Week 6: Activity Post Prompt

Title: Pick a global health problem in a specific area to discuss (HIV in Malawi, sexual health in India, infant mortality in China, FGM in the Sudan, etc.)

Body: (300 words)

  • Provide background information on the global health problem from your title – what are its origins? What are the cultural, social, political, etc. factors that facilitate it? What are people, governments, NGOs, etc. trying to do to address it?
  • Identify an article by an anthropologist working in this area and describe their work (make sure to include a link to the article).
  • CITE YOUR SOURCES AT THE BOTTOM in Chicago Style

Comment: (200 words)

  • Pick a post that addresses a different global health issue and read the linked article.
  • Drawing from the course materials, identify the theory and methods the anthropologist used to address this global health problem.
  • Comment on how you think applying anthropology contributed to a better understanding of this global health problem? Use specific examples.

This Post Has 3 Comments

  1. Naomi Fleischmann says:

    When anthropologist John R. Knox researched the prevalence of HIV in Swaziland, he had to take the ethnomedical approach to medical anthropology because of Swaziland’s strong beliefs in their healers. Knox had to work with the healers in Swaziland because they were the ones that would have the biggest influence on the possible HIV intervention plan. The people of Swaziland look to their healers for medical advice and were not likely to listen to an outsider’s point of view unless their healers agreed with the outsider. Knox realized that his plan to come to Swaziland and almost immediately lower the spreading rate of HIV was not going to happen. He did realize though that he had something valuable to the healers: money. Swaziland is not a financially sound area, and therefore Knox was able to help them in that specific area. Knox also realized that the healers were not fond of the idea of combining their healing methods with biomedicine because in the past they believed that biomedicine had outweighed their traditional healing methods. I believe that had an anthropologist not gone to Swaziland, the people of the world would not be able to understand why HIV is so prevalent there and why no one is doing anything to stop it from spreading. Thanks to Knox’s new understanding of their culture one realizes that even though it would normally make sense to start the Swazi people on medication, it would be pointless to send the medication to Swaziland because it simply will not be used due to their cultural beliefs. Perhaps one day Swaziland will come to terms with their strong need for medication, but for now they are not too keen on the idea of help from anyone but their healers.

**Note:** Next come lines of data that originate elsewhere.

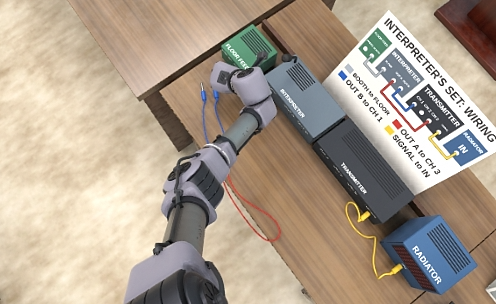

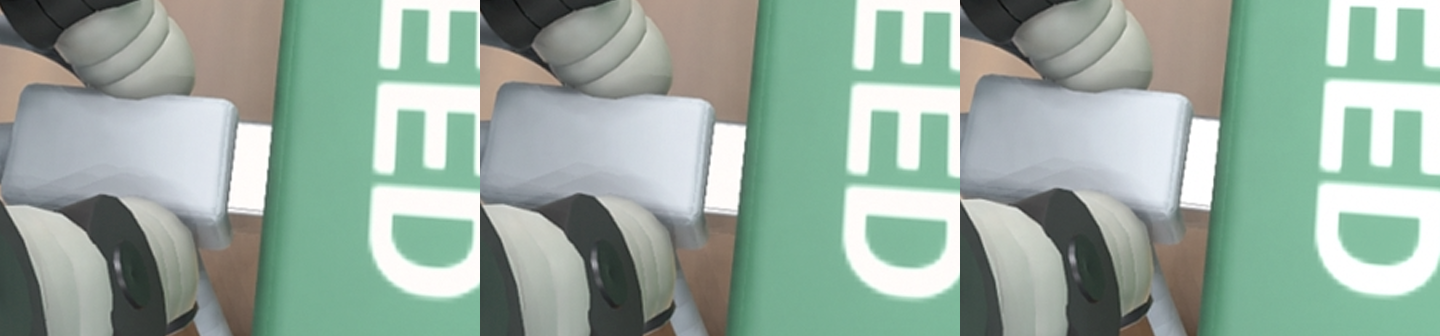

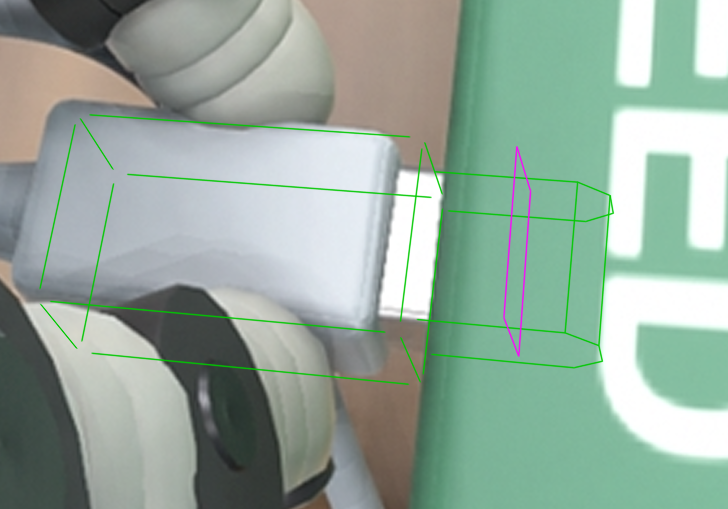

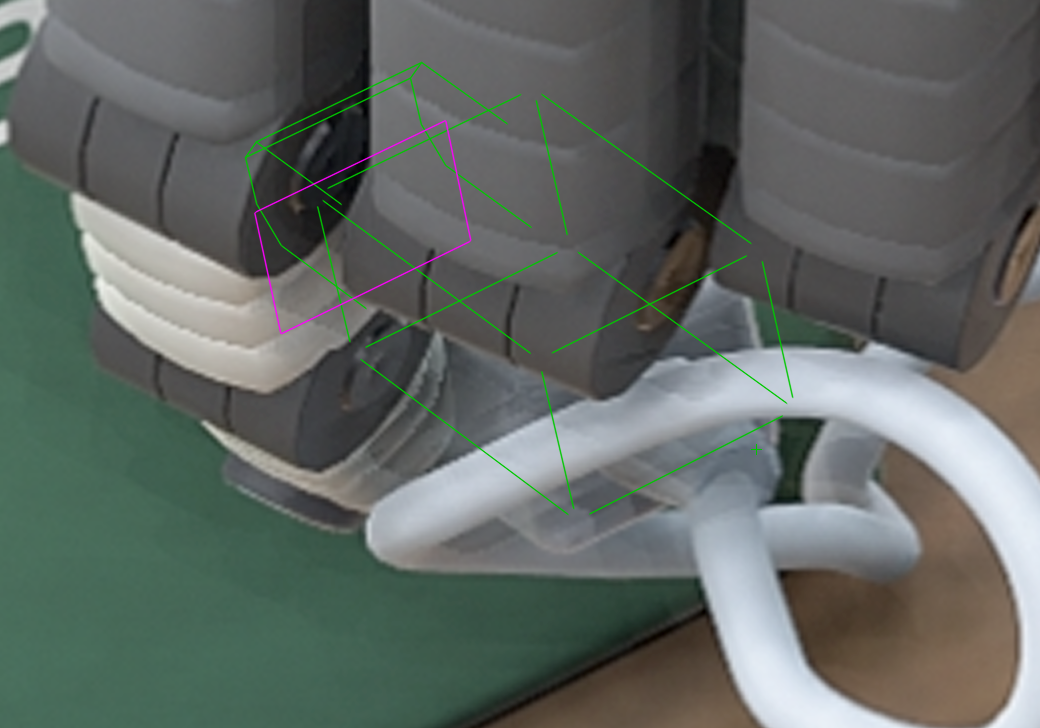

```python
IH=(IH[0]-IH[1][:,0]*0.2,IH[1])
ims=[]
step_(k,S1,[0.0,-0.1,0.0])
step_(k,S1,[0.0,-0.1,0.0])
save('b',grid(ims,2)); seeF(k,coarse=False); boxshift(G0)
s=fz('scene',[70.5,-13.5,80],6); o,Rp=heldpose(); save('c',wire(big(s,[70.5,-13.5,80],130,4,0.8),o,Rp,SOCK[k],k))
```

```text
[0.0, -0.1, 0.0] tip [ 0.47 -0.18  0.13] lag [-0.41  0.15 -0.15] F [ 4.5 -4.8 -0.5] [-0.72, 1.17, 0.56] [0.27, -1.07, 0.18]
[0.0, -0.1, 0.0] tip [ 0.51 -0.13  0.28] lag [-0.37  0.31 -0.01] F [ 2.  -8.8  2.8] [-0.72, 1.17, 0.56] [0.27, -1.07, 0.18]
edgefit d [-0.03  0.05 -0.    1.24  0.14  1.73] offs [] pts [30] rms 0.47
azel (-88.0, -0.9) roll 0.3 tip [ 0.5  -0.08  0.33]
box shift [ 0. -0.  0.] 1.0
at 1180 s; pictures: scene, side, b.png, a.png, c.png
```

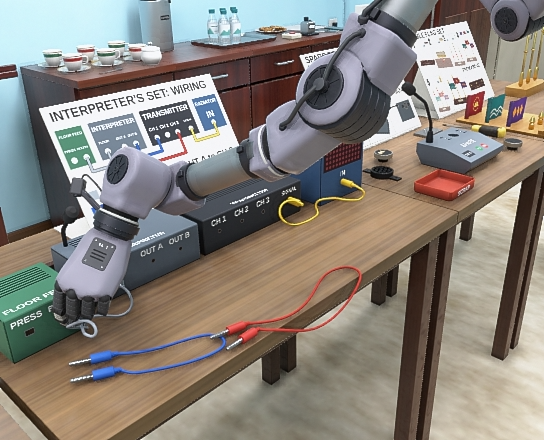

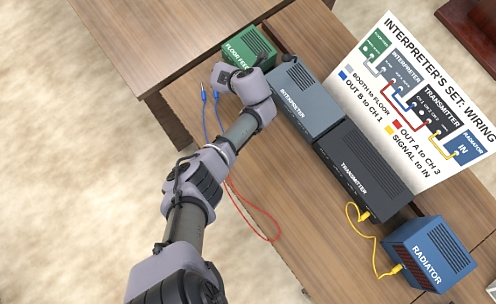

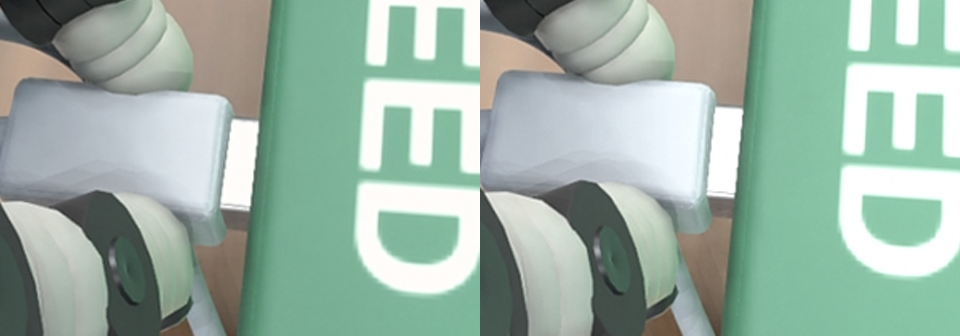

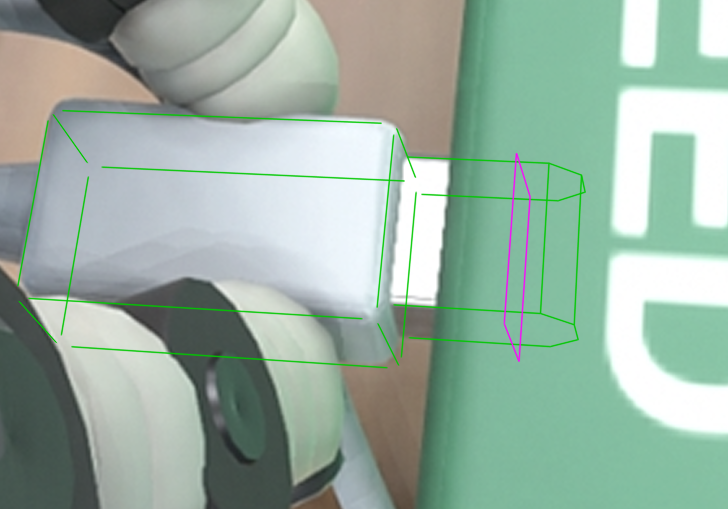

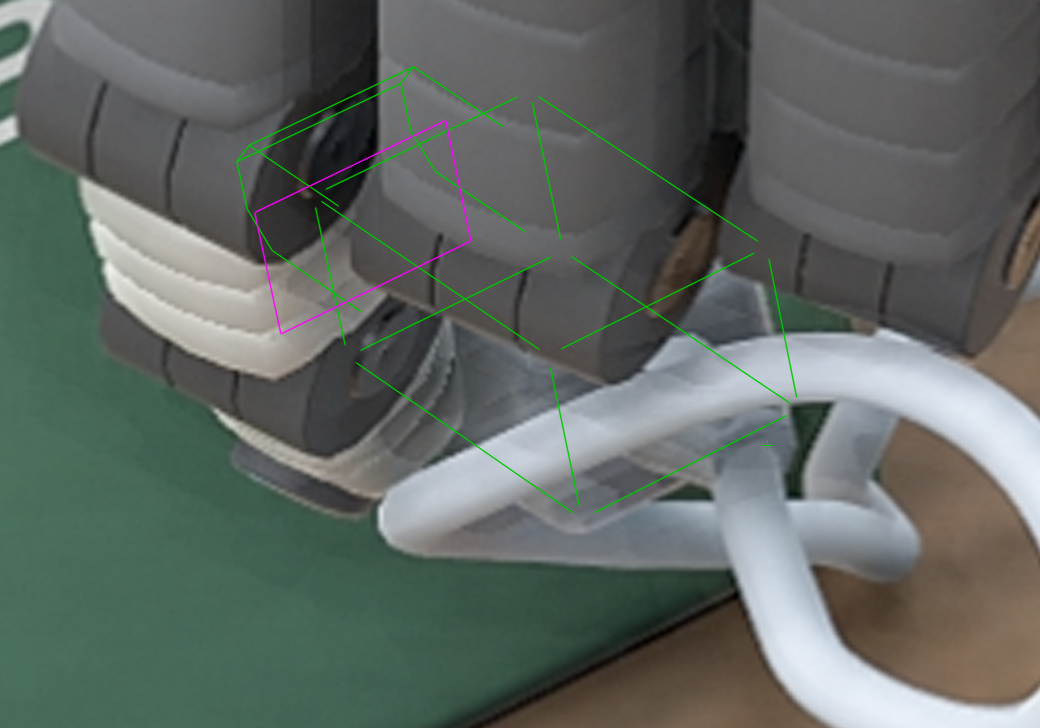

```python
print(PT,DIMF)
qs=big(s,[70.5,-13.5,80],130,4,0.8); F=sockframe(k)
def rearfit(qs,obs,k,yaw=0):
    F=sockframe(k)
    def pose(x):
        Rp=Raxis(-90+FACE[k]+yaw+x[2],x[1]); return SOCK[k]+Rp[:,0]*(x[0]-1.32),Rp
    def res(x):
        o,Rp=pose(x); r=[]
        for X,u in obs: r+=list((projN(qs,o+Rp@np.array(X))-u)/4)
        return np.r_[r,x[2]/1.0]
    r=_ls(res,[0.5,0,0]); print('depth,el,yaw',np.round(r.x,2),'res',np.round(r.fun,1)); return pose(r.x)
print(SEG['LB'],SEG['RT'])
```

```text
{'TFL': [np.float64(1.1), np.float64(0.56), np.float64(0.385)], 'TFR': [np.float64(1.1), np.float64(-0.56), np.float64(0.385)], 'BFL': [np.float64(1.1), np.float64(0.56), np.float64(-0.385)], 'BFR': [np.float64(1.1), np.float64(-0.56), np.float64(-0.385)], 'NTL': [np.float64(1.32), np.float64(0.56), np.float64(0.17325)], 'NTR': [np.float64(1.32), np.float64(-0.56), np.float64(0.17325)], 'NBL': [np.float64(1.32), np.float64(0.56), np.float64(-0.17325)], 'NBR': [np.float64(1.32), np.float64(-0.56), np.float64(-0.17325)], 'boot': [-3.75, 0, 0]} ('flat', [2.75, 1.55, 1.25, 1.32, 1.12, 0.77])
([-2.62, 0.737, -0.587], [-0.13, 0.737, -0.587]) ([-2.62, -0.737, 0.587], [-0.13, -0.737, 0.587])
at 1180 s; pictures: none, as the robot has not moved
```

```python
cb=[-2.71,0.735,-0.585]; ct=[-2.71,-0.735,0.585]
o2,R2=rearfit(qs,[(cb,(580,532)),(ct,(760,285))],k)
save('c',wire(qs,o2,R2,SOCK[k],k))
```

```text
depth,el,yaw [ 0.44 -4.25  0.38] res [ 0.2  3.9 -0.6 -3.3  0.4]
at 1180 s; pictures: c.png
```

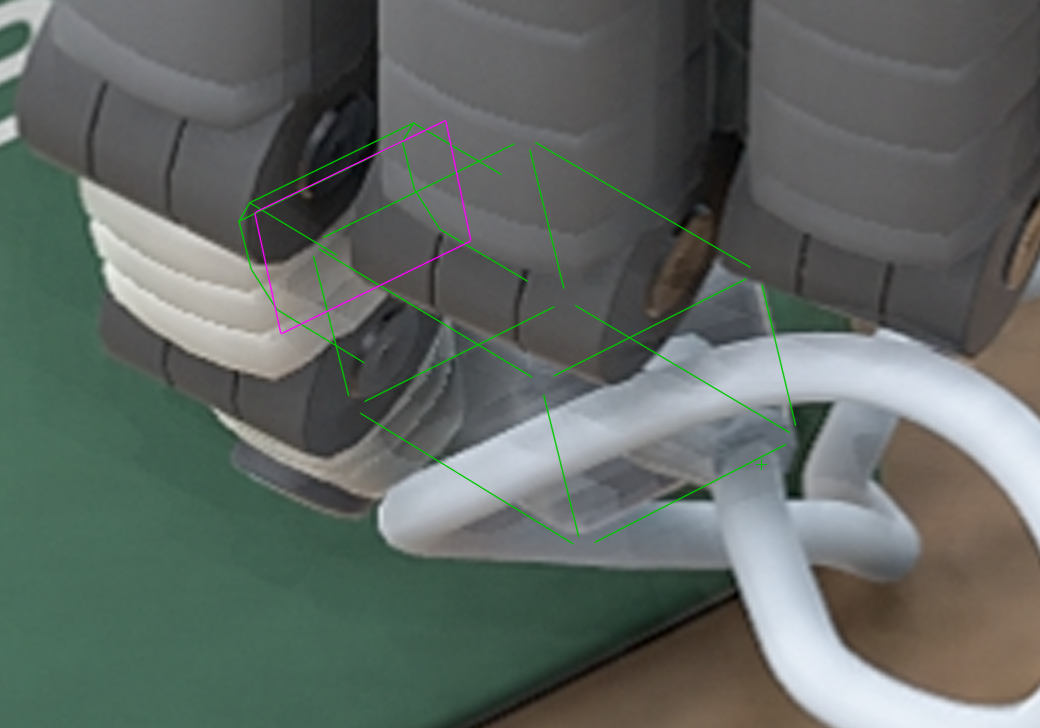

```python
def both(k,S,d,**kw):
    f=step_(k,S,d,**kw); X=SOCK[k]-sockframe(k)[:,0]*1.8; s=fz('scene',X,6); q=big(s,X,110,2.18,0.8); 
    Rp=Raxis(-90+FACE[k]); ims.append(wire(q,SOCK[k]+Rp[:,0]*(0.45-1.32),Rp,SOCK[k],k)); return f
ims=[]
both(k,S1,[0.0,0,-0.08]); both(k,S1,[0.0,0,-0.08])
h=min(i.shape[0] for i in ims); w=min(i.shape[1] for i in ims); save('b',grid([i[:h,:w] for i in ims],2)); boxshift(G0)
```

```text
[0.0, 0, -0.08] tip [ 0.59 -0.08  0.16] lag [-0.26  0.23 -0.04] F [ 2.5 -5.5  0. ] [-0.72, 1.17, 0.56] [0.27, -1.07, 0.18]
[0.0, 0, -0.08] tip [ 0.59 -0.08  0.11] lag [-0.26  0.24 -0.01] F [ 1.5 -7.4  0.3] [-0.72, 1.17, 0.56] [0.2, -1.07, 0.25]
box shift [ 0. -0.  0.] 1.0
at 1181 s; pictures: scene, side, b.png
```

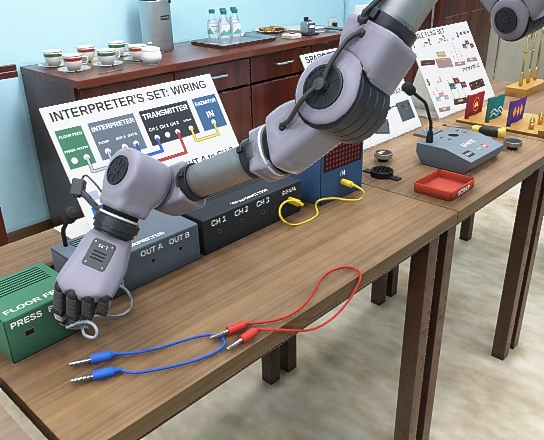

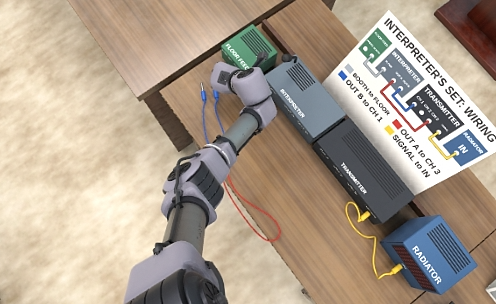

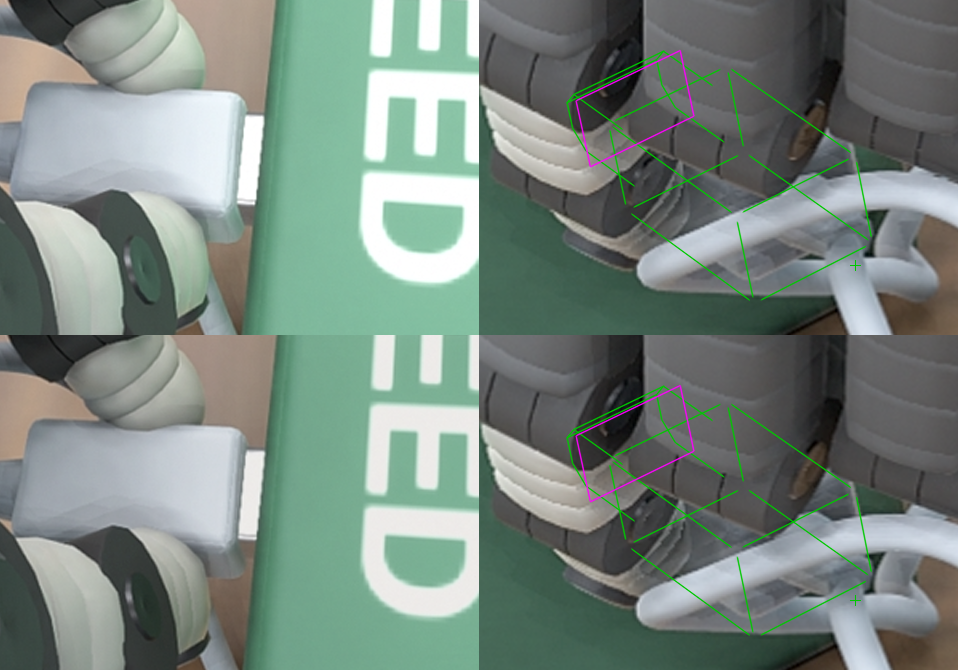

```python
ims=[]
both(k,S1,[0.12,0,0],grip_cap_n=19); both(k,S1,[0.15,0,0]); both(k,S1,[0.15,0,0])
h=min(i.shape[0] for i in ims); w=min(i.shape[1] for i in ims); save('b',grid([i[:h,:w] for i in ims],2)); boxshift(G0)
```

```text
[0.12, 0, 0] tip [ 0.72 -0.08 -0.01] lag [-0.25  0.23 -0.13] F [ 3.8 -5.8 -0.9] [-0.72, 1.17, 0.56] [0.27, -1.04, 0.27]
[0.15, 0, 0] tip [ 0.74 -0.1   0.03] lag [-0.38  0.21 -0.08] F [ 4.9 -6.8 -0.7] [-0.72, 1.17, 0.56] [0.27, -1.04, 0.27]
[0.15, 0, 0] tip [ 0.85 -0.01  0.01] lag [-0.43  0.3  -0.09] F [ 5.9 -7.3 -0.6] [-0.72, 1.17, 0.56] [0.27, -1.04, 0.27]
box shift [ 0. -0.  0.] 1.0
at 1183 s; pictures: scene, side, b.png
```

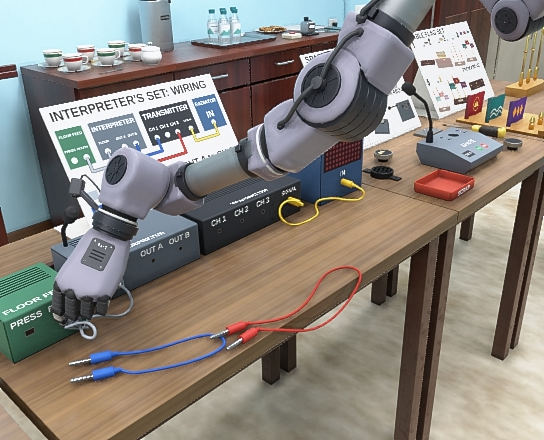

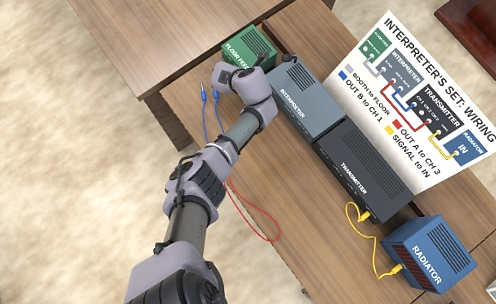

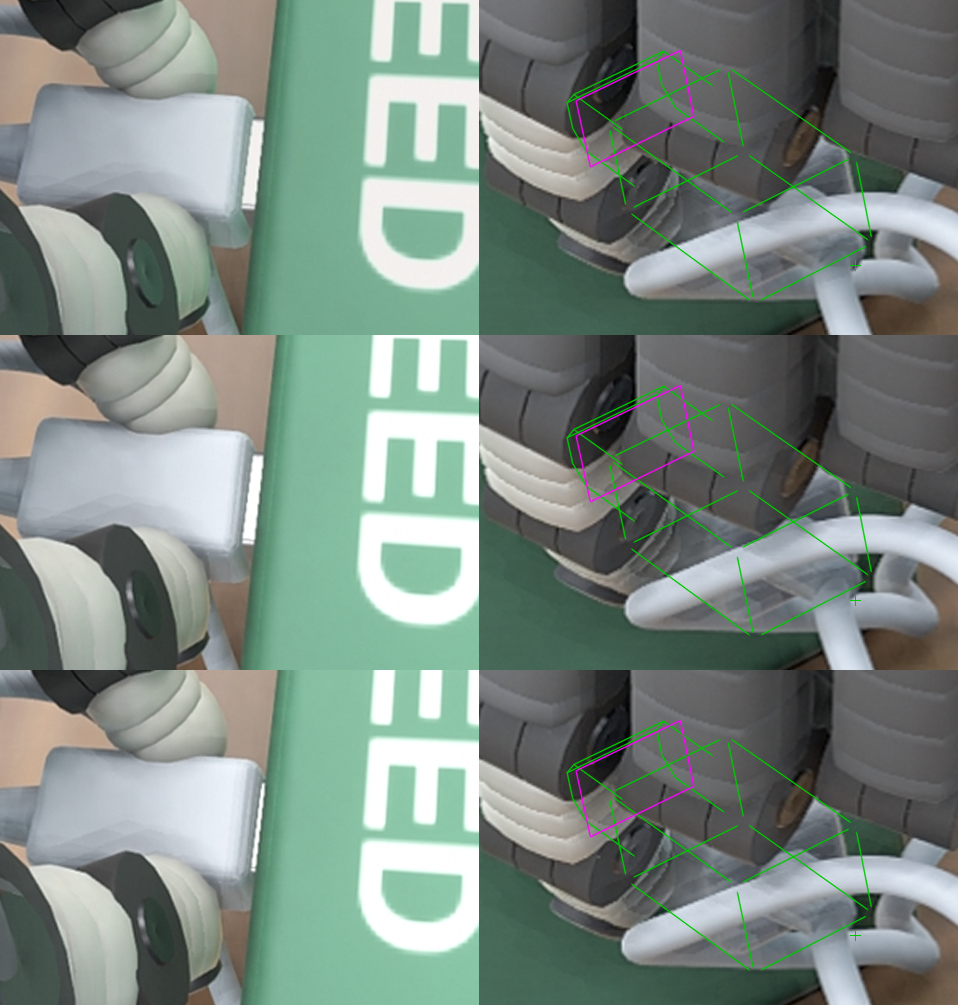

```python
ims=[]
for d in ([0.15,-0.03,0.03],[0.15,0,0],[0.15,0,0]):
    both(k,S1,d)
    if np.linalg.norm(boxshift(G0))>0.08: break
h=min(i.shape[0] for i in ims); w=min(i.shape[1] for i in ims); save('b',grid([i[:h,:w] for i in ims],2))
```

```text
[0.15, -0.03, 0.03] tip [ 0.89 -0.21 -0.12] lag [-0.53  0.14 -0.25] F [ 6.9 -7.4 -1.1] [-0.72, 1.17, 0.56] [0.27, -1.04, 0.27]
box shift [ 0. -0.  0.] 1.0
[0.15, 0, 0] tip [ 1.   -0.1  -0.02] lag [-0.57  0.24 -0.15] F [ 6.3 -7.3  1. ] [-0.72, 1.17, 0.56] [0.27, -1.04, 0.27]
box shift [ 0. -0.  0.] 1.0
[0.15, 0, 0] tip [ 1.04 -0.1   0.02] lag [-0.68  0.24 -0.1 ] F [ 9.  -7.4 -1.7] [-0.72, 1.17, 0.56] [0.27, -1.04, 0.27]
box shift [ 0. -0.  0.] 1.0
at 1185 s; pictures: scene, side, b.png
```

  2. Naomi Fleischmann says:

    I am so sorry about the above misplacement of my comment! I will try to figure out how to delete it, but in the meantime I will post it to its proper place.

  3. christopher reed says:

    The anthropologists in this article utilized the applied anthropology methods. There was a specific problem for a specific client (the WHO). These anthropologists worked in macro level structures (hospital system) in tandem with micro-level experiences (patient/family comforts etc). Though the article did not go into great detail on how this problem was studied, qualitative methods were certainly used. The anthropologists could tell that the locals were bothered by many of the practices of the western doctors including how they would dispose of the contaminated bodies. Simply zipping them up and quickly removing them was seen as callous and even possibly corrupt. A closer understanding of this culture and their view of this disease and western medicine gave the health professionals a stronger relationship with the people they were trying to serve.
    One of the biggest issues facing health professionals with the latest outbreak of ebola is that many victims simply don’t seek help. This could be for a number of reasons, but often it is the same distrust of westerners which caused problems in the 2000 outbreak. I have even heard that some Africans are afraid to be treated by westerners because some believe they will be experimented on. The fact that this outbreak happens to be taking place in more urban areas makes the situation all the more deadly.